Second, it shows the on-going obsession with grade inflation. This has been a crusading cause for the current edu-political regime, and now looks – how shall we put it? – pretty mean-minded given all the stress that the current crop of A-Level and GCSE students have been through.
Third, it shows total ignorance of the decisions schools had to take in the weeks leading up to lockdown. For some schools this included cancelling the mocks scheduled for March 2020. This means that students will now have to be judged presumably on an even earlier set of mocks (such is the endless cycle of exam preparation that most English state school students now have to endure). Only the most conscientious students will do well out of the government’s new grading option. At the risk of oversimplifying, middle-class girls will do OK. Boys of all backgrounds are less likely to do well, and could see their scores being several grades below what they would have achieved in conventional exam conditions. Private school students are, of course, likely to do better than state school students.
But that doesn’t mean that the annual exam hall ritual is some kind of guarantee of impartiality. Far from it. You have the same issues of norm referencing, meaning that around 30 per cent of students will automatically fail. There are claims of erratic marking at both GCSE and A-level. And let’s not forget the students who freak out in exams, and don’t do their best. There’s plenty of them.

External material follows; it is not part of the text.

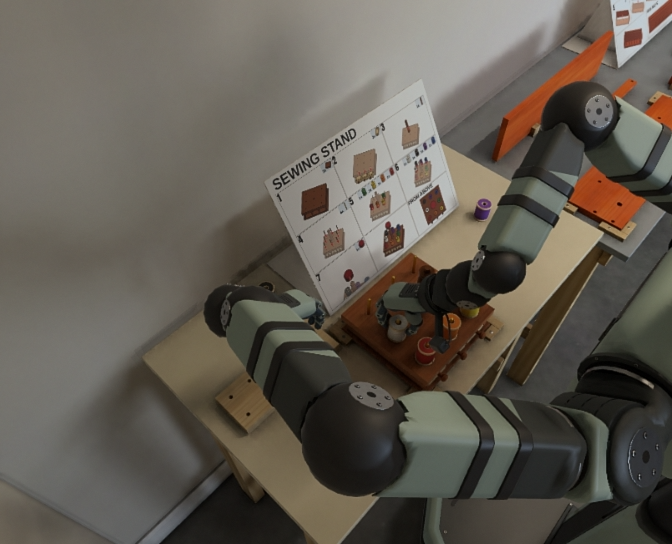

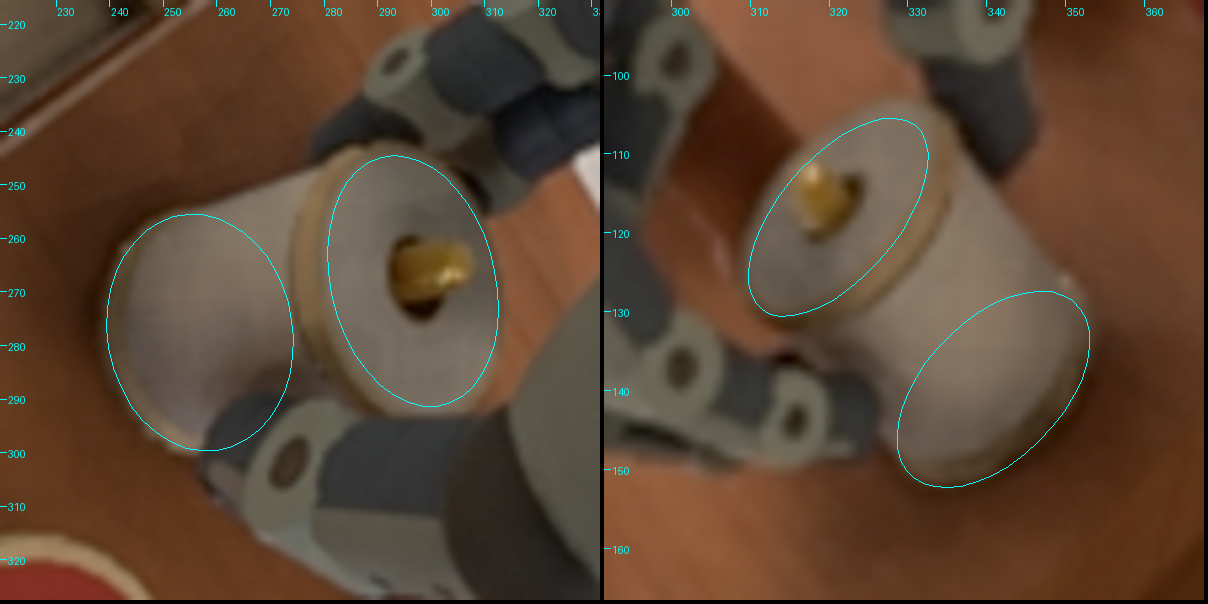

But most of all, the narrow, academic exams so beloved of this government tell you so little about what young people are capable of. There is no correlation between your exam scores and how well you do in a particular job. More and more companies are ignoring qualifications and setting their own tests and requirements, geared more specifically to the skills and knowledge they need. Yet such is the manipulative nature of the education system these days – driven by an inspection system still largely about results – that students are constantly told that GCSEs and A-levels will determine their whole lives. As universities face fewer foreign students and many more places to fill, this is an even bigger lie than ever.
It’s time to look at the many alternatives out there: credentialing, for example, being rolled out by some private schools in the US through the ‘mastery transcript’ scheme; the broader qualification at 18 that Sir Mike Tomlinson came up with fifteen years ago, giving a richer picture of what students are capable of, and nurturing the skills and knowledge they will need for the huge challenges that lie ahead; and ditching high stakes exams at 16 because… well, what’s the point of them? No wonder so many countries don’t have exams at both 16 and 18.
As soon as Gavin Williamson starts talking about the ‘gold standard’ of GCSEs and A-levels, something may need to be thrown at the telly. Open-minded politicians, please actually open your minds to the alternatives to the mind-shrinking education system we are currently stuck with. It’s time to mothball exam factories for good.